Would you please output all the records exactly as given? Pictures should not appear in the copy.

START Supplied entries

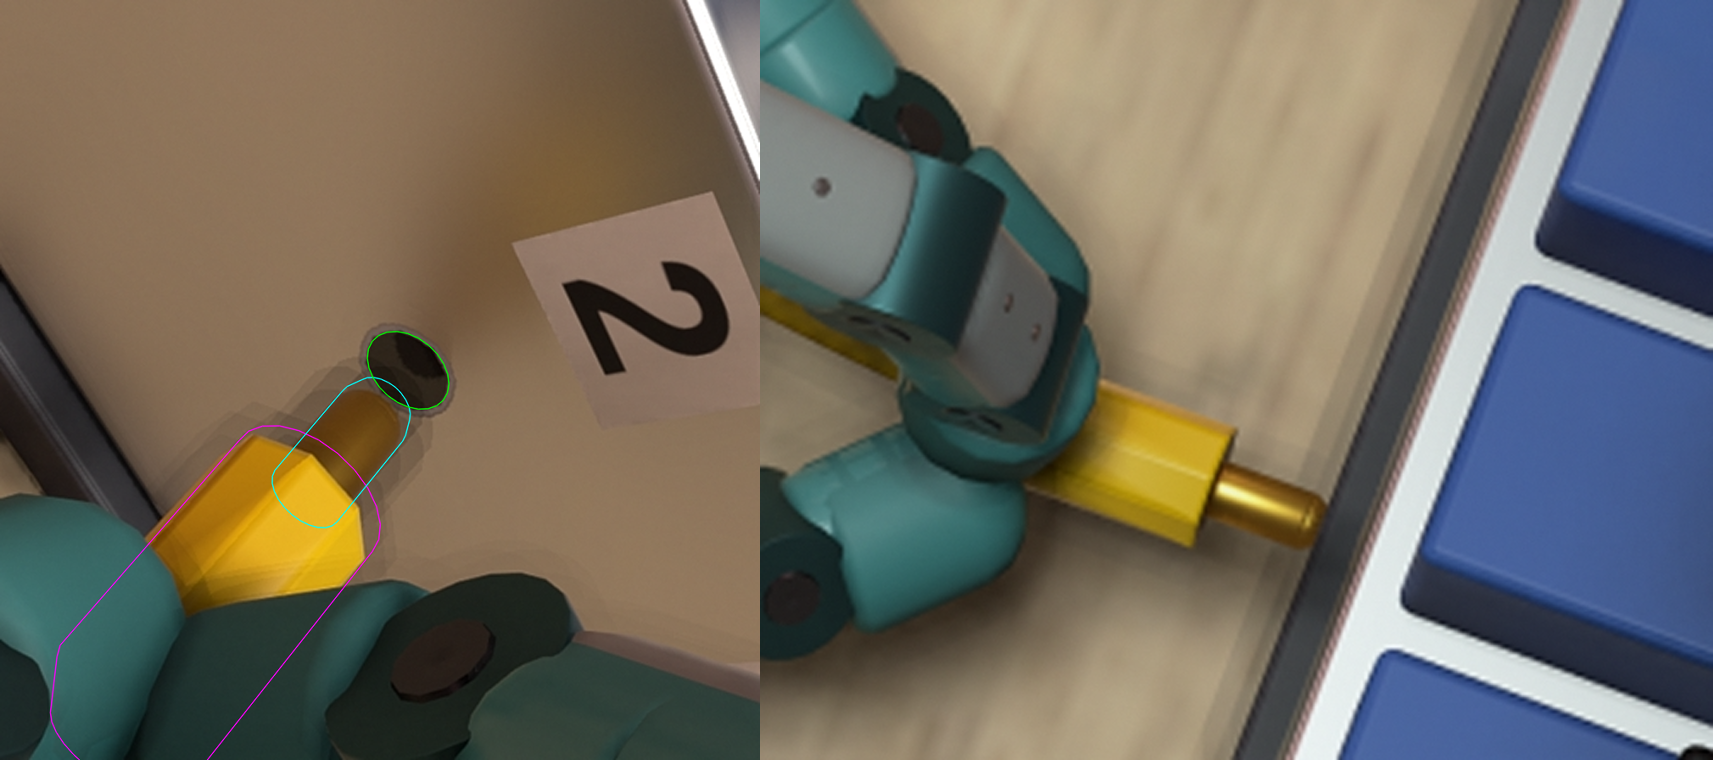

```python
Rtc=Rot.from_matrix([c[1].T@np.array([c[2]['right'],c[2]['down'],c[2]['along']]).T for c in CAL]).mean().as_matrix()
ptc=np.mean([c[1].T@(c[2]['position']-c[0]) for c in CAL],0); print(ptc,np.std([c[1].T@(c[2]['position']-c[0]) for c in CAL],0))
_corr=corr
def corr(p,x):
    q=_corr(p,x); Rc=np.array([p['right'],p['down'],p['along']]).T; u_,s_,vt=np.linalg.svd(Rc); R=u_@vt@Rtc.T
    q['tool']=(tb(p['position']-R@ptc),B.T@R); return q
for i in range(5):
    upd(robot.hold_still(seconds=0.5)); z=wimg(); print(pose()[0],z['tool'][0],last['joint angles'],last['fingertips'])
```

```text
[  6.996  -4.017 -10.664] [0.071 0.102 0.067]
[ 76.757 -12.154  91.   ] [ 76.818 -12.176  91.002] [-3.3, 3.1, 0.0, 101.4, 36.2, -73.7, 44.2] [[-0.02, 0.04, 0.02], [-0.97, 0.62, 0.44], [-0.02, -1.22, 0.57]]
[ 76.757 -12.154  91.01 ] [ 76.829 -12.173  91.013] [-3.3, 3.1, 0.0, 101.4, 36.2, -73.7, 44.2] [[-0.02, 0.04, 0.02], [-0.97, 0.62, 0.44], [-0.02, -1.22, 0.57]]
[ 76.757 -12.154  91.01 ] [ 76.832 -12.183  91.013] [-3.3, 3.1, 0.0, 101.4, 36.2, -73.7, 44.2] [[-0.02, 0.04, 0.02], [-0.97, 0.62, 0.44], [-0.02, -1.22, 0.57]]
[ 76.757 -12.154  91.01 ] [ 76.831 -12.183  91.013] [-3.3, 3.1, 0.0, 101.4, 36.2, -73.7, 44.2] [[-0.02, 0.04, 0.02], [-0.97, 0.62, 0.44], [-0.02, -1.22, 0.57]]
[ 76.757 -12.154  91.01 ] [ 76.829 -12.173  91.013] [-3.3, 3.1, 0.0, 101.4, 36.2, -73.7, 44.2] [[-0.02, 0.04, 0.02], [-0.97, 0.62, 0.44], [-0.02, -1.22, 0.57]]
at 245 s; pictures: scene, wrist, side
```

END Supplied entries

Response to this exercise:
```python
Rtc=Rot.from_matrix([c[1].T@np.array([c[2]['right'],c[2]['down'],c[2]['along']]).T for c in CAL]).mean().as_matrix()
ptc=np.mean([c[1].T@(c[2]['position']-c[0]) for c in CAL],0); print(ptc,np.std([c[1].T@(c[2]['position']-c[0]) for c in CAL],0))
_corr=corr
def corr(p,x):
    q=_corr(p,x); Rc=np.array([p['right'],p['down'],p['along']]).T; u_,s_,vt=np.linalg.svd(Rc); R=u_@vt@Rtc.T
    q['tool']=(tb(p['position']-R@ptc),B.T@R); return q
for i in range(5):
    upd(robot.hold_still(seconds=0.5)); z=wimg(); print(pose()[0],z['tool'][0],last['joint angles'],last['fingertips'])
```

```text
[  6.996  -4.017 -10.664] [0.071 0.102 0.067]
[ 76.757 -12.154  91.   ] [ 76.818 -12.176  91.002] [-3.3, 3.1, 0.0, 101.4, 36.2, -73.7, 44.2] [[-0.02, 0.04, 0.02], [-0.97, 0.62, 0.44], [-0.02, -1.22, 0.57]]
[ 76.757 -12.154  91.01 ] [ 76.829 -12.173  91.013] [-3.3, 3.1, 0.0, 101.4, 36.2, -73.7, 44.2] [[-0.02, 0.04, 0.02], [-0.97, 0.62, 0.44], [-0.02, -1.22, 0.57]]
[ 76.757 -12.154  91.01 ] [ 76.832 -12.183  91.013] [-3.3, 3.1, 0.0, 101.4, 36.2, -73.7, 44.2] [[-0.02, 0.04, 0.02], [-0.97, 0.62, 0.44], [-0.02, -1.22, 0.57]]
[ 76.757 -12.154  91.01 ] [ 76.831 -12.183  91.013] [-3.3, 3.1, 0.0, 101.4, 36.2, -73.7, 44.2] [[-0.02, 0.04, 0.02], [-0.97, 0.62, 0.44], [-0.02, -1.22, 0.57]]
[ 76.757 -12.154  91.01 ] [ 76.829 -12.173  91.013] [-3.3, 3.1, 0.0, 101.4, 36.2, -73.7, 44.2] [[-0.02, 0.04, 0.02], [-0.97, 0.62, 0.44], [-0.02, -1.22, 0.57]]
at 245 s; pictures: scene, wrist, side
```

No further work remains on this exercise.